NTTドコモと東京海上日動、三井住友海上……AIが保険を提案、一歩進んだ活用進む【インシュアテック】

保険業界でAIの活用が進んでいる。NTTドコモは、AIが保険商品を提案するサービス「AIほけん」を東京海上日動火災保険と共同で開発、2019年12月からサービスを始めた。三井住友海上火災保険は、代理店で顧客の保険をAIで分析し、保険を提案するサービスを始める。

これまで保険分野でのAI活用は、コールセンターの業務や、保険の引受から支払い履行までの業務(アンダーライティング)などを効率化する狙いのものが多かったが、ここにきて保険の提案をAIにさせるという取り組みが目立つようになっている。

ドコモの回線契約がなくても利用できる

NTTドコモが発表した「AIほけん」は、ドコモの回線契約がなくても利用できる(dアカウントが必要)。dアカウントにひも付いた情報などをAIが分析し、保険選びに迷う利用者をサポートする。
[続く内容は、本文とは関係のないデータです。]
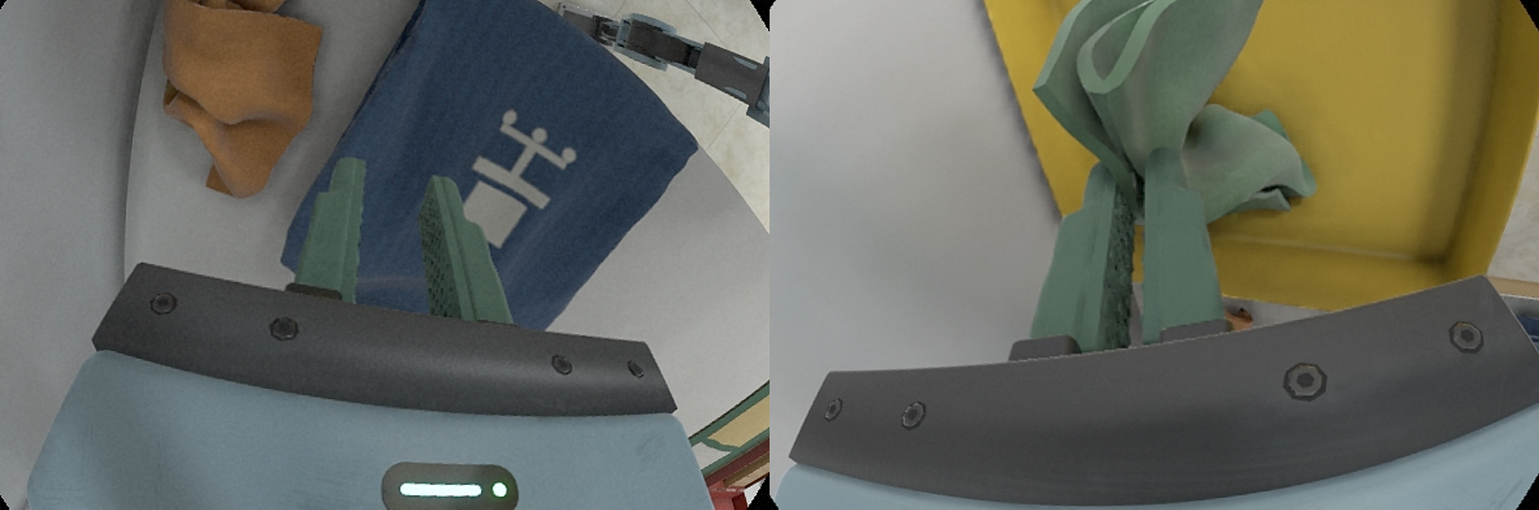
三井住友海上火災保険の取り組みは、AIによるビッグデータ分析を代理店の顧客に対する提案につなげるシステム「MS1 Brain」を開発したというもの。19年11月の発表時点では、20年2月からサービス開始とされていた。顧客の契約内容や契約履歴、事故情報のほか、家族構成の変化などのビッグデータを分析、ニーズやリスクの変化を察知して、補償内容の見直しや新たな保険商品等を最適なタイミングで提案するという。

ブロックチェーンの活用も進む保険業界

AI以外の技術の活用も保険分野では進んでいる。その一つがブロックチェーンの活用だ。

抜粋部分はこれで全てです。